Supply relief does not solve the underwriting problem. Class A vacancy fell roughly 80 bps over the past year as renters traded up; Class B and C vacancy increased by a similar margin. National asking rents rose only 0.9% year-over-year.

The current market is running against Class B/C operators who haven't yet executed their renovation programs. Rent premiums need to be in place, not projected. A recent review of 15 Southeast deals - passing on all but one - illustrates the discipline the market now demands. The deal that cleared was a 400-unit early 2000s asset at $215K/unit with $350/month premiums already achieved on 40% of completed units. In-place proof-of-concept, basis 20%+ below replacement cost. That is the standard.
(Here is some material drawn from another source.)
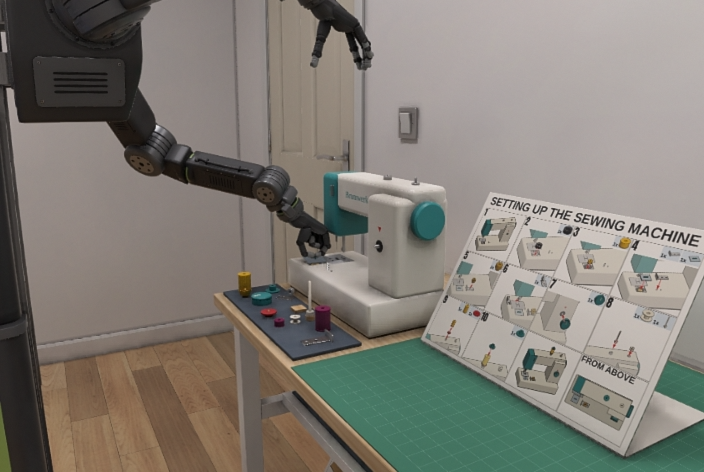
INSTITUTIONAL CAPITAL: READING THE SIGNALS

Two data points are worth noting. Carmel Partners closed its $1.35B Fund 9 in April, pivoting explicitly from development to acquiring operating assets - but targeting coastal gateway markets, not the Southeast. American Landmark's Fund V, at a $400M first close with a $1B target, is explicitly Southeast-focused, covering Atlanta and Dallas.
 
Institutional money is differentiating. Coastal capital is chasing supply-constrained gateway plays. Sun Belt-focused capital is concentrating on operators with demonstrated repositioning track records and in-place performance.

WHAT WE'RE WATCHING

Rent growth trajectory in Atlanta, Charlotte, and Jacksonville as supply clears. Exit cap rate assumptions relative to current transaction evidence. Renovation cost inflation and its effect on value-add spreads.

THE TAKEAWAY

The supply setup in the Southeast is improving materially. The underwriting discipline required to capitalize on it has not changed: proven rent premiums, conservative exit assumptions, and basis well below replacement cost. The pipeline compression is real. Proforma rent growth is not a substitute for demonstrated performance.